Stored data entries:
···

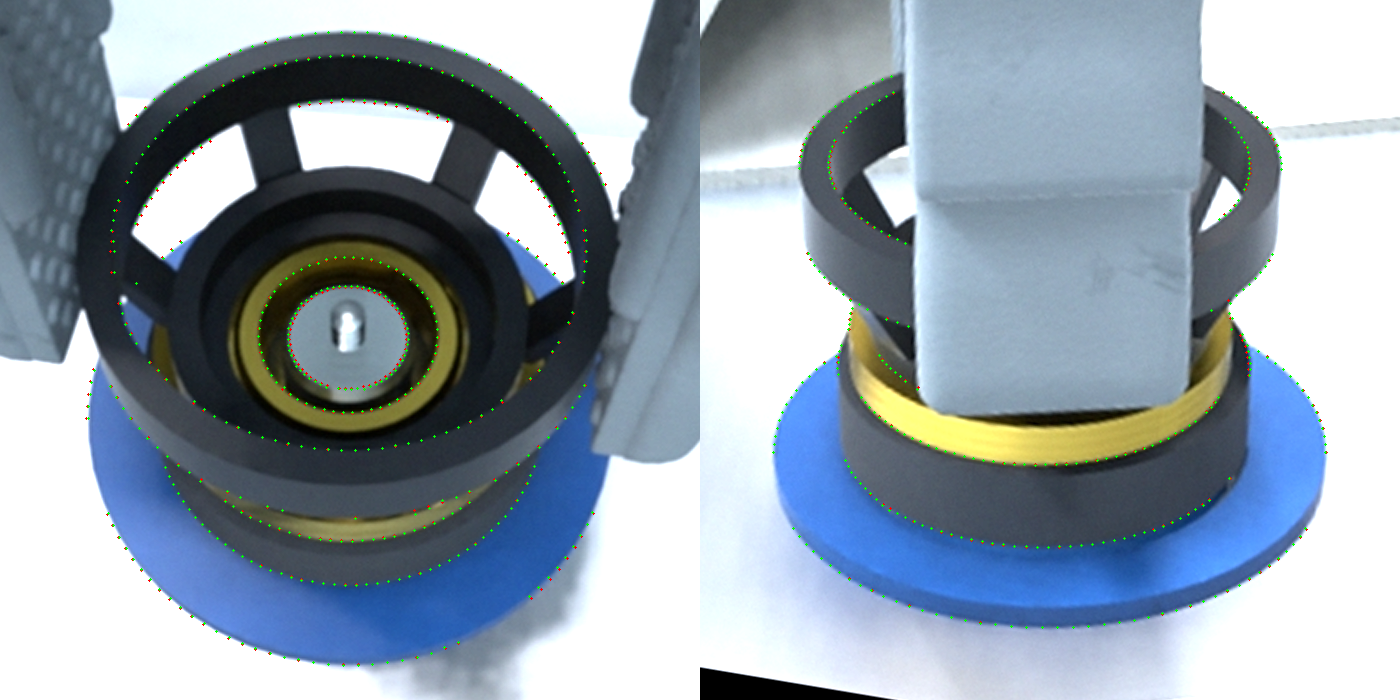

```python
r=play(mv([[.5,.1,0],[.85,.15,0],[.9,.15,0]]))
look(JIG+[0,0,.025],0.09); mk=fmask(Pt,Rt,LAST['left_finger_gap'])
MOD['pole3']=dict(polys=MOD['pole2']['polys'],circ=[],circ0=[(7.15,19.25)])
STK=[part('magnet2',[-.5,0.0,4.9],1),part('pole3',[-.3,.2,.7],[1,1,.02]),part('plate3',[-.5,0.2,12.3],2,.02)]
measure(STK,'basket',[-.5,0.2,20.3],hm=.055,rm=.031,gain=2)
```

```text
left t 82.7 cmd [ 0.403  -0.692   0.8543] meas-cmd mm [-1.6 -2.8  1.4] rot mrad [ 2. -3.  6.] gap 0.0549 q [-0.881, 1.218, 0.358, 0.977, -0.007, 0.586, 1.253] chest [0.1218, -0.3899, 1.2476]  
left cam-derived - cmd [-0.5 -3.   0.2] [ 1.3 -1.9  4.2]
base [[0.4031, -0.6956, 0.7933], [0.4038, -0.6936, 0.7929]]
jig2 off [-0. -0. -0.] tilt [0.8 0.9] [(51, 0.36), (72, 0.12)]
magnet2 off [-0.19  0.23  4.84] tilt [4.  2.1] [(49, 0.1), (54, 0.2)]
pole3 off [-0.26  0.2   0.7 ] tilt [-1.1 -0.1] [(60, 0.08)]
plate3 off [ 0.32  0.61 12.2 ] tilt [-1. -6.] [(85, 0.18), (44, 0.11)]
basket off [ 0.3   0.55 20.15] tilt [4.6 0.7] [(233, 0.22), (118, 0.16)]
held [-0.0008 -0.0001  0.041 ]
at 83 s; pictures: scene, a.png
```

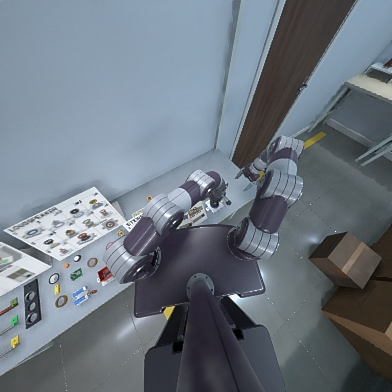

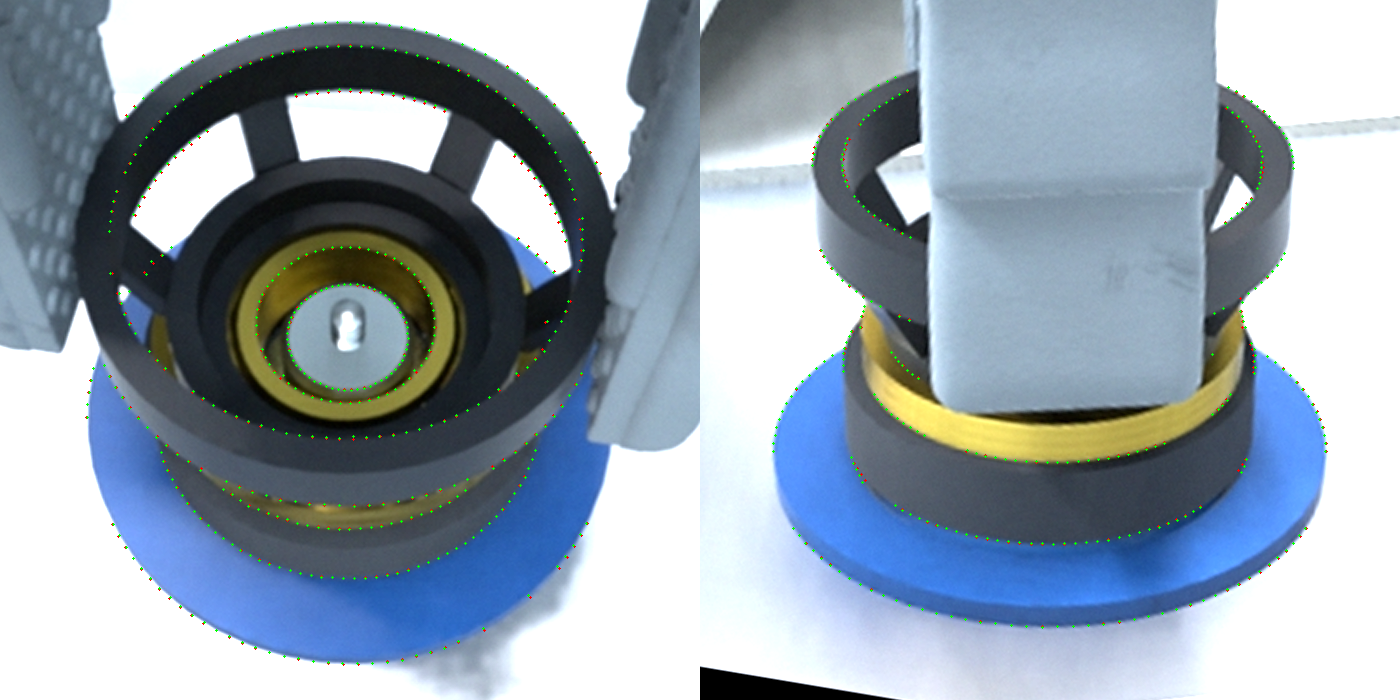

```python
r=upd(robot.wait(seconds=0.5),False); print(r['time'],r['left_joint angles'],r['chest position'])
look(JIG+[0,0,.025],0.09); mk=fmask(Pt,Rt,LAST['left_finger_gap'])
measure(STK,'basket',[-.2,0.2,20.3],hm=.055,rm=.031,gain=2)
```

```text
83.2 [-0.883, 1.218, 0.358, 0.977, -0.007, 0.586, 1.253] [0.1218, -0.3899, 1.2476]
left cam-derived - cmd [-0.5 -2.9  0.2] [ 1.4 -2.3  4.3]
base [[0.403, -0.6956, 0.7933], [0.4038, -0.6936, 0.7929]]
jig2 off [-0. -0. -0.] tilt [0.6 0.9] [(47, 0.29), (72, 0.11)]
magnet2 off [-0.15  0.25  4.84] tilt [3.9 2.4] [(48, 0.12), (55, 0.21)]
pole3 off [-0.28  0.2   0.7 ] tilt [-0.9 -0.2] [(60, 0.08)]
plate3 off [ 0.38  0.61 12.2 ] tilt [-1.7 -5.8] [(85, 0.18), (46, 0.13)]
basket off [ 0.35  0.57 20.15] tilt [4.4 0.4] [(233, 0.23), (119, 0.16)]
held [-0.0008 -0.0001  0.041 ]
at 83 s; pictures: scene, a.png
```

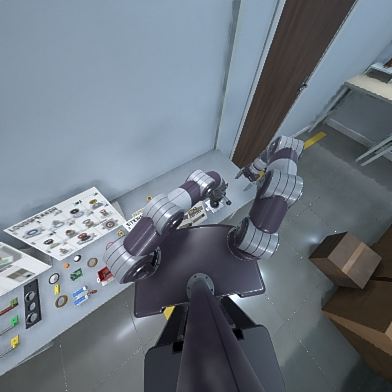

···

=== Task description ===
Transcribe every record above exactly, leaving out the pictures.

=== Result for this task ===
```python
r=play(mv([[.5,.1,0],[.85,.15,0],[.9,.15,0]]))
look(JIG+[0,0,.025],0.09); mk=fmask(Pt,Rt,LAST['left_finger_gap'])
MOD['pole3']=dict(polys=MOD['pole2']['polys'],circ=[],circ0=[(7.15,19.25)])
STK=[part('magnet2',[-.5,0.0,4.9],1),part('pole3',[-.3,.2,.7],[1,1,.02]),part('plate3',[-.5,0.2,12.3],2,.02)]
measure(STK,'basket',[-.5,0.2,20.3],hm=.055,rm=.031,gain=2)
```

```text
left t 82.7 cmd [ 0.403  -0.692   0.8543] meas-cmd mm [-1.6 -2.8  1.4] rot mrad [ 2. -3.  6.] gap 0.0549 q [-0.881, 1.218, 0.358, 0.977, -0.007, 0.586, 1.253] chest [0.1218, -0.3899, 1.2476]  
left cam-derived - cmd [-0.5 -3.   0.2] [ 1.3 -1.9  4.2]
base [[0.4031, -0.6956, 0.7933], [0.4038, -0.6936, 0.7929]]
jig2 off [-0. -0. -0.] tilt [0.8 0.9] [(51, 0.36), (72, 0.12)]
magnet2 off [-0.19  0.23  4.84] tilt [4.  2.1] [(49, 0.1), (54, 0.2)]
pole3 off [-0.26  0.2   0.7 ] tilt [-1.1 -0.1] [(60, 0.08)]
plate3 off [ 0.32  0.61 12.2 ] tilt [-1. -6.] [(85, 0.18), (44, 0.11)]
basket off [ 0.3   0.55 20.15] tilt [4.6 0.7] [(233, 0.22), (118, 0.16)]
held [-0.0008 -0.0001  0.041 ]
at 83 s; pictures: scene, a.png
```



```python
r=upd(robot.wait(seconds=0.5),False); print(r['time'],r['left_joint angles'],r['chest position'])
look(JIG+[0,0,.025],0.09); mk=fmask(Pt,Rt,LAST['left_finger_gap'])
measure(STK,'basket',[-.2,0.2,20.3],hm=.055,rm=.031,gain=2)
```

```text
83.2 [-0.883, 1.218, 0.358, 0.977, -0.007, 0.586, 1.253] [0.1218, -0.3899, 1.2476]
left cam-derived - cmd [-0.5 -2.9  0.2] [ 1.4 -2.3  4.3]
base [[0.403, -0.6956, 0.7933], [0.4038, -0.6936, 0.7929]]
jig2 off [-0. -0. -0.] tilt [0.6 0.9] [(47, 0.29), (72, 0.11)]
magnet2 off [-0.15  0.25  4.84] tilt [3.9 2.4] [(48, 0.12), (55, 0.21)]
pole3 off [-0.28  0.2   0.7 ] tilt [-0.9 -0.2] [(60, 0.08)]
plate3 off [ 0.38  0.61 12.2 ] tilt [-1.7 -5.8] [(85, 0.18), (46, 0.13)]
basket off [ 0.35  0.57 20.15] tilt [4.4 0.4] [(233, 0.23), (119, 0.16)]
held [-0.0008 -0.0001  0.041 ]
at 83 s; pictures: scene, a.png
```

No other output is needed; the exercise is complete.